What lowering of the life of faith it is to confine it to the question of temporal
supplies! No doubt
it is a very blessed and a very real thing to trust God
for everything; but the life of faith has a far higher and wider range than
mere bodily wants.
It embraces all that in any wise concerns us, in body, soul,
and spirit.

To live by faith is to walk with God: to cling to Him; to lean on Him; to
draw from His exhaustless springs; to find all our resources in Him; and
to have Him as a perfect covering for our eyes and a satisfying object for
our hearts--to know Him as our only resource in all difficulties, and in
our trials.
It is to be absolutely, complete, and continually shut up to Him; to
be undividedly
dependent upon Him, apart from and above every creature
confidence, every human hope, and every earthly expectation.

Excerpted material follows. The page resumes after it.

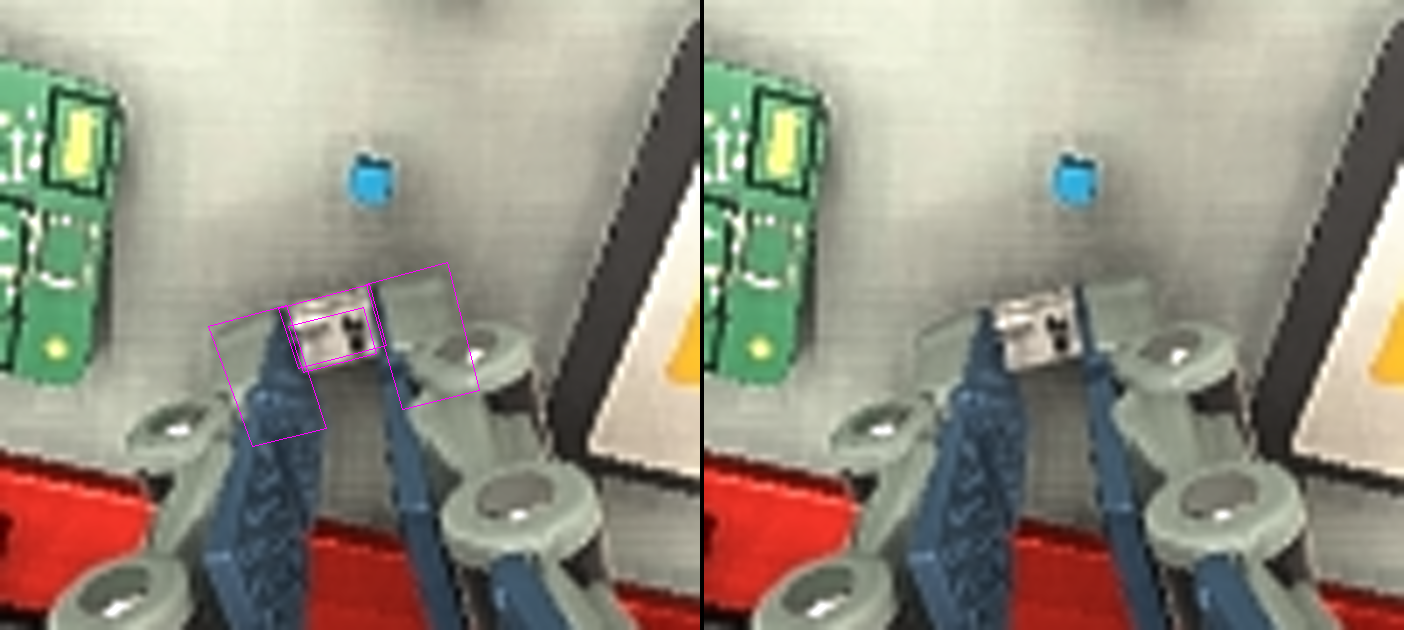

Such is the life of faith. Let us see that we understand it. It must be a reality or
nothing at all. It will not do to talk about the life of faith; we must live it; and in
order to live it we must know God practically--know Him intimately, in the
deep secret of our own souls.
It is utterly vain and delusive to profess to
be living by faith and looking to the Lord, while in reality our hearts are
looking to some creature resource.
How often do people speak and write
about their dependence upon God to meet certain wants, and by the very fact
of their making it known to a fellow-mortal they are, in principle, departing
from the life of faith!

If I write to a friend, or publish to the church, the fact that I am looking to the
Lord to meet a certain need, I am virtually off the ground of faith in that
matter. The language of faith is this:
"My soul, wait thou only upon God;
for my expectation is from Him."
To make known my wants, directly or
indirectly, to a human being, is departure from the life of faith, and a positive
dishonor to God. It is actually betraying Him. It is tantamount to saying that
God has failed me, and I must look to my fellow for help. It is forsaking the
living fountain
and turning to a broken cistern. It is placing the creature between my soul and
god, thus robbing my soul of rich blessing, and God of
the glory due to him.

This is serious work, and it demands our most solemn attention. God deals in
realities. He can never fail a trusting heart. But then, He must be trusted. It is
of no possible use to talk about trusting Him when our hearts are really looking
to creature streams.
"What doth it profit, my brethren though a man say
he hath faith?"
Empty profession is but a delusion to the soul and a dishonor
to God. The true life of faith is a grand reality. God delights in it, and He is
glorified by it. There is nothing in all this world that so gratifies and glorifies
God as the life of faith.
"Oh how great is thy goodness, which Thou has
wrought for them that
trust in thee before the sons of men! (Psa. 31:19)

How is it with you in reference to this great question? Are you living by faith?
Can you say,
"the life that I live in the flesh, I live by the faith of the Son of
God, who loved me and gave Himself for me"
? Do you know what it is to
have the living God filling the whole range of your soul's vision? Is He enough
for you? Can you trust Him for everything--for body, soul and spirit--for time
and eternity? Or are you in the habit of making known your wants to man in
any one way?
Is it a habit of your heart to turn to the creature for
sympathy, succor, or counsel?

These are searching questions; but we entreat you not to turn away from them.
Be assured it is morally healthful for our souls to be tested faithfully, as in the
very presence of God. Our hearts are so terribly treacherous, that when we
imagine we are leaning upon God, we are really leaning upon some human
prop. Thus God is shut out, and we are left in barrenness and desolation.
And yet it is not that God does not use the creature to help and bless us. He
does so constantly; and the man of faith will be deeply conscious of this fact,
and truly grateful to every human agent that God uses to help him. God
comforted Paul by the coming of Titus; but had Paul been looking to Titus, he
would have had but little comfort. [Paul looked to the Lord for help.]

God used the poor widow to feed Elijah; but Elijah's dependence was not upon
the widow,
but upon God. Thus it is in every case.